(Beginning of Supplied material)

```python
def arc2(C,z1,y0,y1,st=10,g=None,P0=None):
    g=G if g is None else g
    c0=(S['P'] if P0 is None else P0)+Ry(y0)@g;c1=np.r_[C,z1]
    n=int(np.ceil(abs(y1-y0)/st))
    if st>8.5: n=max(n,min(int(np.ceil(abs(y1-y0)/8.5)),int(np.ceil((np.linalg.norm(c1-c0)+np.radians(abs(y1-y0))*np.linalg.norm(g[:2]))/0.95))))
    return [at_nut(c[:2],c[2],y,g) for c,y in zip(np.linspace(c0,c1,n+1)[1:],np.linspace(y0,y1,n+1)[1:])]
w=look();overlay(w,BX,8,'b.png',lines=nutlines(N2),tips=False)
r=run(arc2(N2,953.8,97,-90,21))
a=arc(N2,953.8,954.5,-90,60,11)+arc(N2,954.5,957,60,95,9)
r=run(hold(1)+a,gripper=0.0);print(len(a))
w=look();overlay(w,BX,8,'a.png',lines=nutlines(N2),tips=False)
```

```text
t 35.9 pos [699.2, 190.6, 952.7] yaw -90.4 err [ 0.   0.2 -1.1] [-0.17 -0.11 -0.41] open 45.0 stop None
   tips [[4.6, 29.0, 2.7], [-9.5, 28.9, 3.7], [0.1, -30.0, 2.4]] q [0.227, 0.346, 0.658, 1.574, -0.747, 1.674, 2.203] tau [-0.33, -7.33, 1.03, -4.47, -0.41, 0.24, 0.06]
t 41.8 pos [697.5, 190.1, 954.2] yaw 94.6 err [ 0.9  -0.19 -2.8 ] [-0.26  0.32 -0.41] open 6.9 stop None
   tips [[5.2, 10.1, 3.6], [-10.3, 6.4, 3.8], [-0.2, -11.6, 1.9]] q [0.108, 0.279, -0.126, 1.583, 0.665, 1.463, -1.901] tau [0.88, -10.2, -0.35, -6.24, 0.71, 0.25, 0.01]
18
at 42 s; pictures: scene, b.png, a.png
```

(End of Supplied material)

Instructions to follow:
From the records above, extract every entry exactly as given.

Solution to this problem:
```python
def arc2(C,z1,y0,y1,st=10,g=None,P0=None):
    g=G if g is None else g
    c0=(S['P'] if P0 is None else P0)+Ry(y0)@g;c1=np.r_[C,z1]
    n=int(np.ceil(abs(y1-y0)/st))
    if st>8.5: n=max(n,min(int(np.ceil(abs(y1-y0)/8.5)),int(np.ceil((np.linalg.norm(c1-c0)+np.radians(abs(y1-y0))*np.linalg.norm(g[:2]))/0.95))))
    return [at_nut(c[:2],c[2],y,g) for c,y in zip(np.linspace(c0,c1,n+1)[1:],np.linspace(y0,y1,n+1)[1:])]
w=look();overlay(w,BX,8,'b.png',lines=nutlines(N2),tips=False)
r=run(arc2(N2,953.8,97,-90,21))
a=arc(N2,953.8,954.5,-90,60,11)+arc(N2,954.5,957,60,95,9)
r=run(hold(1)+a,gripper=0.0);print(len(a))
w=look();overlay(w,BX,8,'a.png',lines=nutlines(N2),tips=False)
```

```text
t 35.9 pos [699.2, 190.6, 952.7] yaw -90.4 err [ 0.   0.2 -1.1] [-0.17 -0.11 -0.41] open 45.0 stop None
   tips [[4.6, 29.0, 2.7], [-9.5, 28.9, 3.7], [0.1, -30.0, 2.4]] q [0.227, 0.346, 0.658, 1.574, -0.747, 1.674, 2.203] tau [-0.33, -7.33, 1.03, -4.47, -0.41, 0.24, 0.06]
t 41.8 pos [697.5, 190.1, 954.2] yaw 94.6 err [ 0.9  -0.19 -2.8 ] [-0.26  0.32 -0.41] open 6.9 stop None
   tips [[5.2, 10.1, 3.6], [-10.3, 6.4, 3.8], [-0.2, -11.6, 1.9]] q [0.108, 0.279, -0.126, 1.583, 0.665, 1.463, -1.901] tau [0.88, -10.2, -0.35, -6.24, 0.71, 0.25, 0.01]
18
at 42 s; pictures: scene, b.png, a.png
```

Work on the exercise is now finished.